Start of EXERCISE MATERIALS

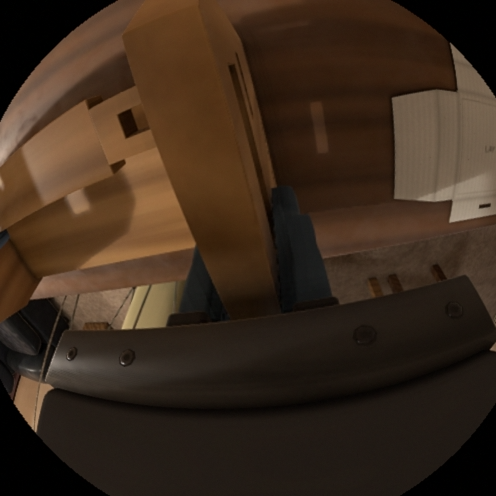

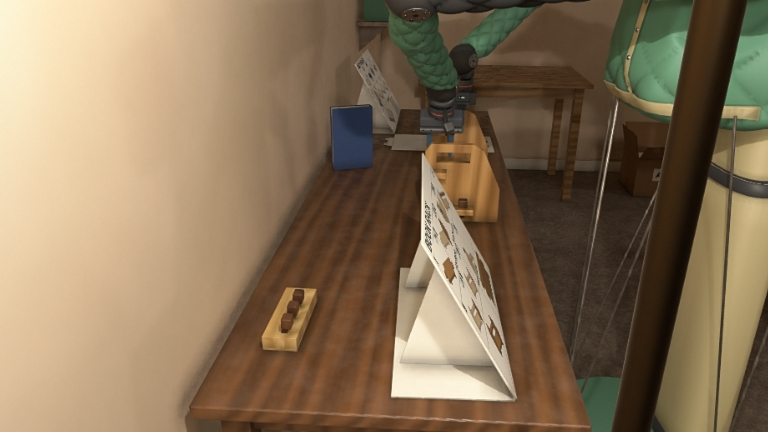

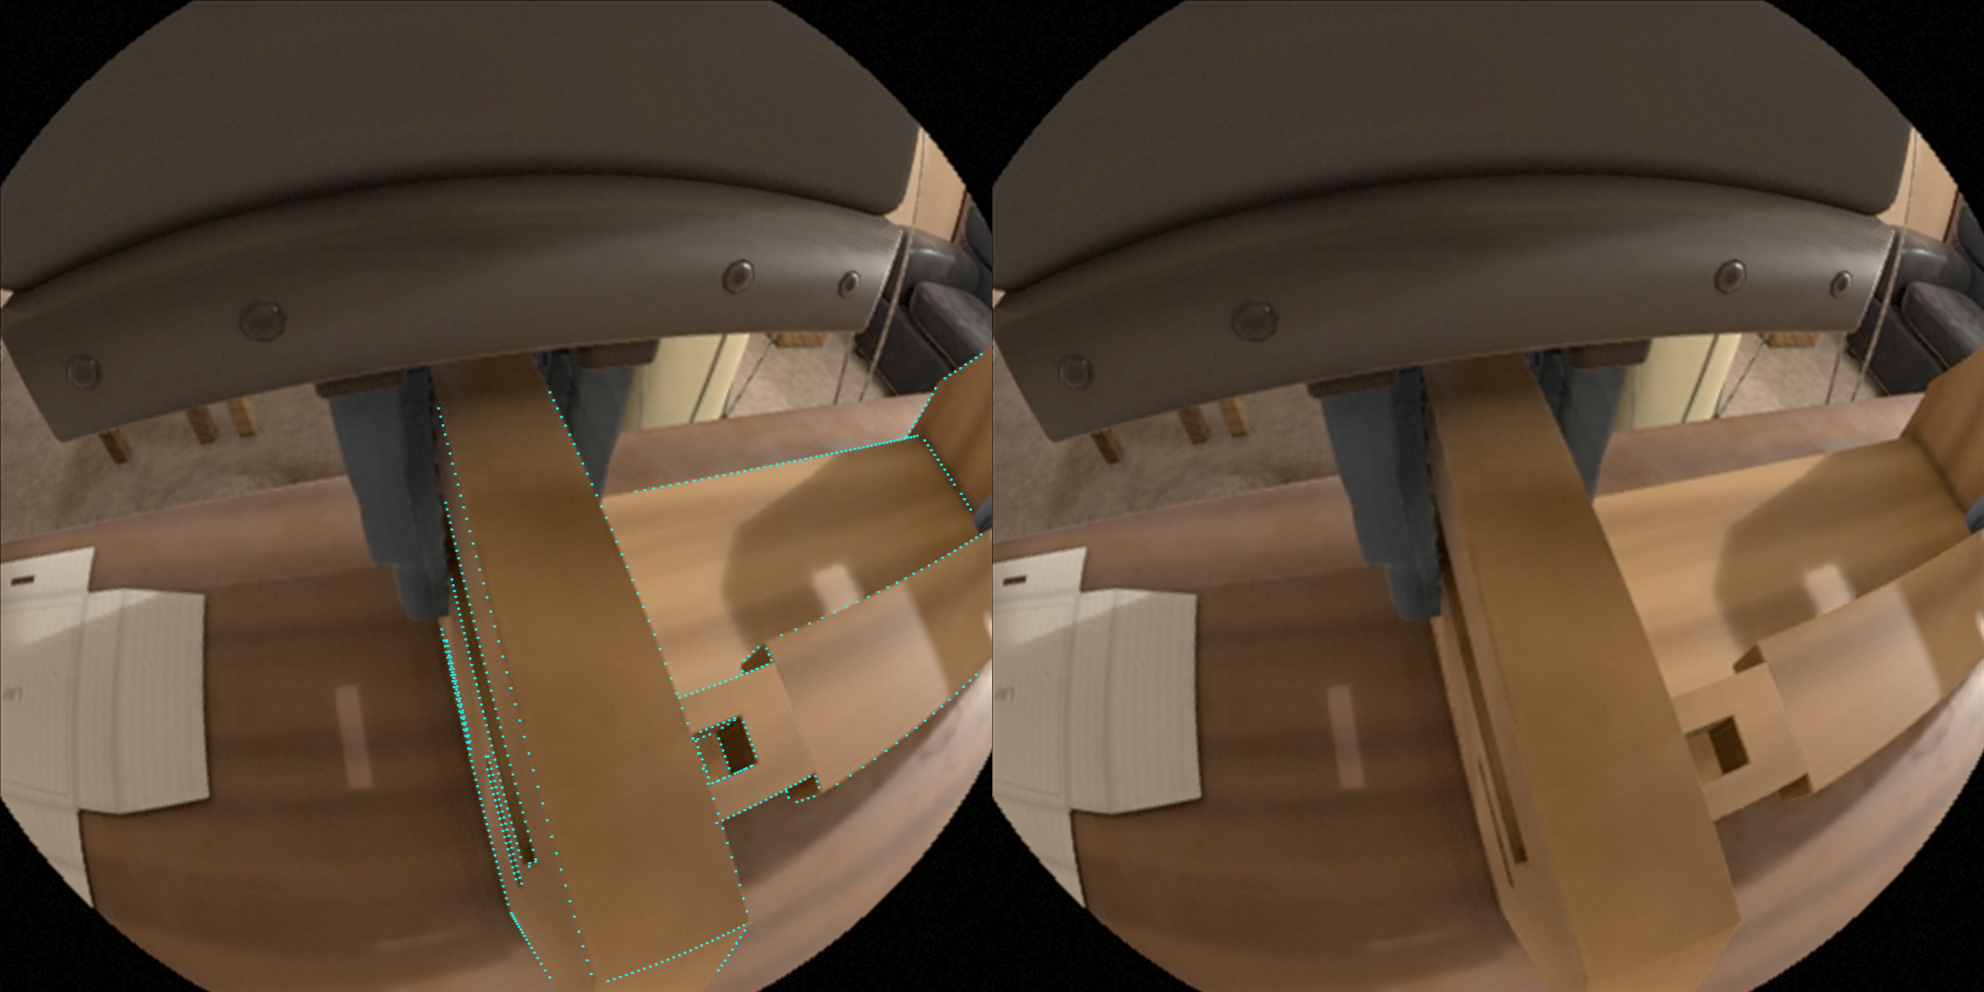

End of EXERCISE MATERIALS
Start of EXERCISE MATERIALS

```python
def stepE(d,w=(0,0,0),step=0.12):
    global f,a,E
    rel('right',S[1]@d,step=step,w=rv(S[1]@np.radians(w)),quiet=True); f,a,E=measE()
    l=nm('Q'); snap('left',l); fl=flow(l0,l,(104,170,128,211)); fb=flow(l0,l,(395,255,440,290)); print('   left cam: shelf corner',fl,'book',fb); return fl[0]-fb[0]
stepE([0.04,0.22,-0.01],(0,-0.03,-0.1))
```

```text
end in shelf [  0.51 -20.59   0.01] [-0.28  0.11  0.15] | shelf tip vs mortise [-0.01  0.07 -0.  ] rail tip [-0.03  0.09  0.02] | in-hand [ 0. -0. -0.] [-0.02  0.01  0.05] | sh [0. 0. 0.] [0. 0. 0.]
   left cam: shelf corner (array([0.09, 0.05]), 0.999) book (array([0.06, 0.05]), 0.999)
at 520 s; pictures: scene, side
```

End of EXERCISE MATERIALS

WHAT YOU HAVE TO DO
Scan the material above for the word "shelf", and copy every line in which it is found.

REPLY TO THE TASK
    l=nm('Q'); snap('left',l); fl=flow(l0,l,(104,170,128,211)); fb=flow(l0,l,(395,255,440,290)); print('   left cam: shelf corner',fl,'book',fb); return fl[0]-fb[0]
end in shelf [  0.51 -20.59   0.01] [-0.28  0.11  0.15] | shelf tip vs mortise [-0.01  0.07 -0.  ] rail tip [-0.03  0.09  0.02] | in-hand [ 0. -0. -0.] [-0.02  0.01  0.05] | sh [0. 0. 0.] [0. 0. 0.]
   left cam: shelf corner (array([0.09, 0.05]), 0.999) book (array([0.06, 0.05]), 0.999)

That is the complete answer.